The Hon Tony Burke MP
Minister for Employment and Workplace Relations
Minister for the Arts

PATRICIA KARVELAS, HOST: Tony Burke is the Minister for Industrial Relations and Workplace Relations, and he's our guest this morning. Welcome.

TONY BURKE MP, MINISTER FOR EMPLOYMENT AND WORKPLACE RELATIONS, MINISTER FOR THE ARTS: Morning.

KARVELAS: Minister, we had intended to start, of course, on your portfolio, but this story out of the United States is incredibly disturbing, the sound of shots fired and a bleeding ear from Donald Trump. His campaign says he's fine, but what are your reflections on what we're seeing unfold in the United States today?

BURKE: I expect more information will unfold during the course of this program as well, while we get the facts. I'm pleased with the reports that the former President, President Trump is safe, and I hope everybody involved at the rally is safe there as well.

It's a reminder, no matter how much extra information comes through, as to how important it is that violence plays no part in any democracy, and it's a really important reminder in the United States and in all democracies around the world.

KARVELAS: And of course our panel was talking about some of the dis‑ and misinformation about who's responsible. We don't know any of these details yet. But does that concern you? When you talk about the health of democracy, that kind of misinformation and disinformation, of course, has the ability to really incite perhaps more of these kinds of tensions.

BURKE: Yeah, it's the exact reason why I started by saying more information will come during the course of the program. The willingness to wait for the facts is something that's often not there, and the misinformation, once it spreads, can be very difficult to undo.

Every democracy, the starting point is that we have a shared set of facts, and that's why it's important for me not to speculate in any way, more information will come through, but I guess the two principles for any democracy have to be you want the shared set of facts and you want people to be free from violence.

KARVELAS: Absolutely. Does the Australian Government think the American democracy is safe? Are you worried about what you're seeing unfold in the United States?

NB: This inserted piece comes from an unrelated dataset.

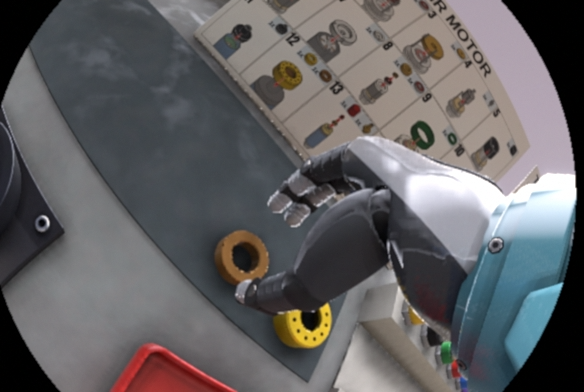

BURKE: We're worried about the events today in terms of the safety of the people involved. The United States has always been a robust democracy and our alliance with America has always continued regardless of the different administrations who have been there from time to time. So we don't look to play a role in their elections in any way.

KARVELAS: Now, Minister, I was intending to start, and I will go there now, to talk to you about these explosive allegations about some of the underworld infiltration of the CFMEU, the Nine Papers have been publishing a series of stories, and I know that you're across them. Have those stories and those revelations shocked you?

BURKE: The extent of the criminal elements that have been there I find absolutely abhorrent, absolutely abhorrent, and when I drove ‑ we're in Canberra now ‑ when I drove down yesterday afternoon, I went straight to my office in Parliament House and signed a letter to the Secretary of my Department asking for advice. As these, you know, there's more to come from everything that we understand. I want advice on all the powers that I have with respect to what we're seeing out of the construction division of the CFMEU, in particular Victoria, but I don't know whether it's going to broaden with the extra stories.

As that advice comes in I'm effectively going to be looking at three things: the advice on the extent of my powers, the allegations as they're revealed, and finally the extent to which the union itself acts immediately and effectively. If they don't, I will.

KARVELAS: Well, they haven't yet, and doesn't that concern you? It doesn't look like there's a great appetite for reform in that union.

BURKE: The fact that John Setka went is a start, it is in no way the end of what needs to be done. The criminal elements, for example, people involved in outlaw motorcycle gangs having the place of delegates on site ‑‑

KARVELAS: Is that unacceptable?

BURKE: Completely unacceptable.

KARVELAS: And yet they do.

BURKE: Completely.

KARVELAS: And they still do.

BURKE: Completely unacceptable. That's completely unacceptable. And so in the advice I've sought from the Department, I want to make absolutely clear, everything is on the table.

KARVELAS: Like what?

BURKE: Every single power ‑‑

KARVELAS: Can you give me some of the options that are potential ‑ one option of course, Bob Hawke did a very significant thing when he deregistered the former union, the BLF. Are you prepared to deregister the construction division of the CFMEU?

BURKE: I've sought advice on all my powers including that one, including appointing administrators to the different branches. I've sought advice on all those powers, I'm not taking anything off the table.

KARVELAS: So you are seriously, Minister, considering deregistering the union if that's within your powers? 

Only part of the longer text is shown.